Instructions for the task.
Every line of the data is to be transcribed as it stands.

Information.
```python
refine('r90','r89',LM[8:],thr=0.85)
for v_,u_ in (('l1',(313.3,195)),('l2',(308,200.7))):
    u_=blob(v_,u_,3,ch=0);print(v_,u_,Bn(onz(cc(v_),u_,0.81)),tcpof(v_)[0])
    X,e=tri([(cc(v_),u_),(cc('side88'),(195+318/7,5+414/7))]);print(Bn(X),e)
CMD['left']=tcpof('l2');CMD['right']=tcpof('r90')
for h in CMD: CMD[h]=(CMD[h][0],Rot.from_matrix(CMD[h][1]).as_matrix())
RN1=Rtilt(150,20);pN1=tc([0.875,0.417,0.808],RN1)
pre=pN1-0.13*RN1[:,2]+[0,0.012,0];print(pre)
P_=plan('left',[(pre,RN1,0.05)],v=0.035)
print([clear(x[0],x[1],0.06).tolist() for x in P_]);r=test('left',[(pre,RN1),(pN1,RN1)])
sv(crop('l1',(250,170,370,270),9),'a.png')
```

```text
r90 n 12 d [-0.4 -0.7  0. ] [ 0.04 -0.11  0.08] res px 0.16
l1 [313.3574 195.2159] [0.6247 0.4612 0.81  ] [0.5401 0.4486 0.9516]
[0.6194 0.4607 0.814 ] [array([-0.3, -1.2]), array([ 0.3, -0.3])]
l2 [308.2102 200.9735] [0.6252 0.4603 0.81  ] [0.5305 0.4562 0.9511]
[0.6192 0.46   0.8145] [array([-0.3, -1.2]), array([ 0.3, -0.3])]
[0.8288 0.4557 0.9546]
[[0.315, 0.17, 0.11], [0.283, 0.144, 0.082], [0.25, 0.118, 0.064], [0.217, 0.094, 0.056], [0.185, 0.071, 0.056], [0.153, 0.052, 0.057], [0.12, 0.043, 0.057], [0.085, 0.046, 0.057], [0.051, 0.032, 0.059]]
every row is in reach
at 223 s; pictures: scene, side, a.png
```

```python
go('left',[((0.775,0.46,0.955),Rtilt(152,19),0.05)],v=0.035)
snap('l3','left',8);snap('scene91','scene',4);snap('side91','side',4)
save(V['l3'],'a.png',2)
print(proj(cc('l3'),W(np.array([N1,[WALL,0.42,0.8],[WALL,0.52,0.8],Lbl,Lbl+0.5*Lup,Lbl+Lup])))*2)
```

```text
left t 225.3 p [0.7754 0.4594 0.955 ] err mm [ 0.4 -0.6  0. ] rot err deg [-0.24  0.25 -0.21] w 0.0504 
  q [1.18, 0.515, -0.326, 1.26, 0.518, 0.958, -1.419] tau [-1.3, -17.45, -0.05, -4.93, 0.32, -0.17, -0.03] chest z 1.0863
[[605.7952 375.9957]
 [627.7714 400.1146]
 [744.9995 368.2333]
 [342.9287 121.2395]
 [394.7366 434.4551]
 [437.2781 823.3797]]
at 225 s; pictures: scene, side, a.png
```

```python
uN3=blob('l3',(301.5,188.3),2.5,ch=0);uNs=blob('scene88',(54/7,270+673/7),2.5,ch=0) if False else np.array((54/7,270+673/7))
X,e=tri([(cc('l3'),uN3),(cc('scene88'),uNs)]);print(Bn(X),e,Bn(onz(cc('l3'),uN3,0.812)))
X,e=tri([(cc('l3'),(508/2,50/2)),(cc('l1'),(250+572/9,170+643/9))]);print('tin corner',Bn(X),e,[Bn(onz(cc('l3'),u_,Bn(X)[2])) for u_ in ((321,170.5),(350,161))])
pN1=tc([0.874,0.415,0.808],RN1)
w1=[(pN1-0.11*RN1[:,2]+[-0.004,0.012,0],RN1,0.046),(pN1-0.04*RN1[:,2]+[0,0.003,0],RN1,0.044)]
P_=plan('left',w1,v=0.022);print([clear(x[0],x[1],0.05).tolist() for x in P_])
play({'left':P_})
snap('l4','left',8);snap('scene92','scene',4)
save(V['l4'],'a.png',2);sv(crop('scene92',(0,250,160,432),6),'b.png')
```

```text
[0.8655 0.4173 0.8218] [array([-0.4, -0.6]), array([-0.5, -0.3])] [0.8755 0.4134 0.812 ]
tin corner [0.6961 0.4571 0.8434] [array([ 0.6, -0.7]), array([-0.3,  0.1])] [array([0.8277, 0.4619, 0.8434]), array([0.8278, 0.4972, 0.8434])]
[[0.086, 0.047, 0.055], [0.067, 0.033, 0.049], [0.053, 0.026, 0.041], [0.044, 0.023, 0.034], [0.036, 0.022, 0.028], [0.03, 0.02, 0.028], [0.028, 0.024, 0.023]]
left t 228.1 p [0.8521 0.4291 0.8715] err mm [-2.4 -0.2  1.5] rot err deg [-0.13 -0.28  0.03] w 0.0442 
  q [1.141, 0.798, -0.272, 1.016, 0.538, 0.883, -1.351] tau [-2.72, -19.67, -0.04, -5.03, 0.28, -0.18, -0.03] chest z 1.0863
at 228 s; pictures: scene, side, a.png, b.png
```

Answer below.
```python
refine('r90','r89',LM[8:],thr=0.85)
for v_,u_ in (('l1',(313.3,195)),('l2',(308,200.7))):
    u_=blob(v_,u_,3,ch=0);print(v_,u_,Bn(onz(cc(v_),u_,0.81)),tcpof(v_)[0])
    X,e=tri([(cc(v_),u_),(cc('side88'),(195+318/7,5+414/7))]);print(Bn(X),e)
CMD['left']=tcpof('l2');CMD['right']=tcpof('r90')
for h in CMD: CMD[h]=(CMD[h][0],Rot.from_matrix(CMD[h][1]).as_matrix())
RN1=Rtilt(150,20);pN1=tc([0.875,0.417,0.808],RN1)
pre=pN1-0.13*RN1[:,2]+[0,0.012,0];print(pre)
P_=plan('left',[(pre,RN1,0.05)],v=0.035)
print([clear(x[0],x[1],0.06).tolist() for x in P_]);r=test('left',[(pre,RN1),(pN1,RN1)])
sv(crop('l1',(250,170,370,270),9),'a.png')
```

```text
r90 n 12 d [-0.4 -0.7  0. ] [ 0.04 -0.11  0.08] res px 0.16
l1 [313.3574 195.2159] [0.6247 0.4612 0.81  ] [0.5401 0.4486 0.9516]
[0.6194 0.4607 0.814 ] [array([-0.3, -1.2]), array([ 0.3, -0.3])]
l2 [308.2102 200.9735] [0.6252 0.4603 0.81  ] [0.5305 0.4562 0.9511]
[0.6192 0.46   0.8145] [array([-0.3, -1.2]), array([ 0.3, -0.3])]
[0.8288 0.4557 0.9546]
[[0.315, 0.17, 0.11], [0.283, 0.144, 0.082], [0.25, 0.118, 0.064], [0.217, 0.094, 0.056], [0.185, 0.071, 0.056], [0.153, 0.052, 0.057], [0.12, 0.043, 0.057], [0.085, 0.046, 0.057], [0.051, 0.032, 0.059]]
every row is in reach
at 223 s; pictures: scene, side, a.png
```

```python
go('left',[((0.775,0.46,0.955),Rtilt(152,19),0.05)],v=0.035)
snap('l3','left',8);snap('scene91','scene',4);snap('side91','side',4)
save(V['l3'],'a.png',2)
print(proj(cc('l3'),W(np.array([N1,[WALL,0.42,0.8],[WALL,0.52,0.8],Lbl,Lbl+0.5*Lup,Lbl+Lup])))*2)
```

```text
left t 225.3 p [0.7754 0.4594 0.955 ] err mm [ 0.4 -0.6  0. ] rot err deg [-0.24  0.25 -0.21] w 0.0504 
  q [1.18, 0.515, -0.326, 1.26, 0.518, 0.958, -1.419] tau [-1.3, -17.45, -0.05, -4.93, 0.32, -0.17, -0.03] chest z 1.0863
[[605.7952 375.9957]
 [627.7714 400.1146]
 [744.9995 368.2333]
 [342.9287 121.2395]
 [394.7366 434.4551]
 [437.2781 823.3797]]
at 225 s; pictures: scene, side, a.png
```

```python
uN3=blob('l3',(301.5,188.3),2.5,ch=0);uNs=blob('scene88',(54/7,270+673/7),2.5,ch=0) if False else np.array((54/7,270+673/7))
X,e=tri([(cc('l3'),uN3),(cc('scene88'),uNs)]);print(Bn(X),e,Bn(onz(cc('l3'),uN3,0.812)))
X,e=tri([(cc('l3'),(508/2,50/2)),(cc('l1'),(250+572/9,170+643/9))]);print('tin corner',Bn(X),e,[Bn(onz(cc('l3'),u_,Bn(X)[2])) for u_ in ((321,170.5),(350,161))])
pN1=tc([0.874,0.415,0.808],RN1)
w1=[(pN1-0.11*RN1[:,2]+[-0.004,0.012,0],RN1,0.046),(pN1-0.04*RN1[:,2]+[0,0.003,0],RN1,0.044)]
P_=plan('left',w1,v=0.022);print([clear(x[0],x[1],0.05).tolist() for x in P_])
play({'left':P_})
snap('l4','left',8);snap('scene92','scene',4)
save(V['l4'],'a.png',2);sv(crop('scene92',(0,250,160,432),6),'b.png')
```

```text
[0.8655 0.4173 0.8218] [array([-0.4, -0.6]), array([-0.5, -0.3])] [0.8755 0.4134 0.812 ]
tin corner [0.6961 0.4571 0.8434] [array([ 0.6, -0.7]), array([-0.3,  0.1])] [array([0.8277, 0.4619, 0.8434]), array([0.8278, 0.4972, 0.8434])]
[[0.086, 0.047, 0.055], [0.067, 0.033, 0.049], [0.053, 0.026, 0.041], [0.044, 0.023, 0.034], [0.036, 0.022, 0.028], [0.03, 0.02, 0.028], [0.028, 0.024, 0.023]]
left t 228.1 p [0.8521 0.4291 0.8715] err mm [-2.4 -0.2  1.5] rot err deg [-0.13 -0.28  0.03] w 0.0442 
  q [1.141, 0.798, -0.272, 1.016, 0.538, 0.883, -1.351] tau [-2.72, -19.67, -0.04, -5.03, 0.28, -0.18, -0.03] chest z 1.0863
at 228 s; pictures: scene, side, a.png, b.png
```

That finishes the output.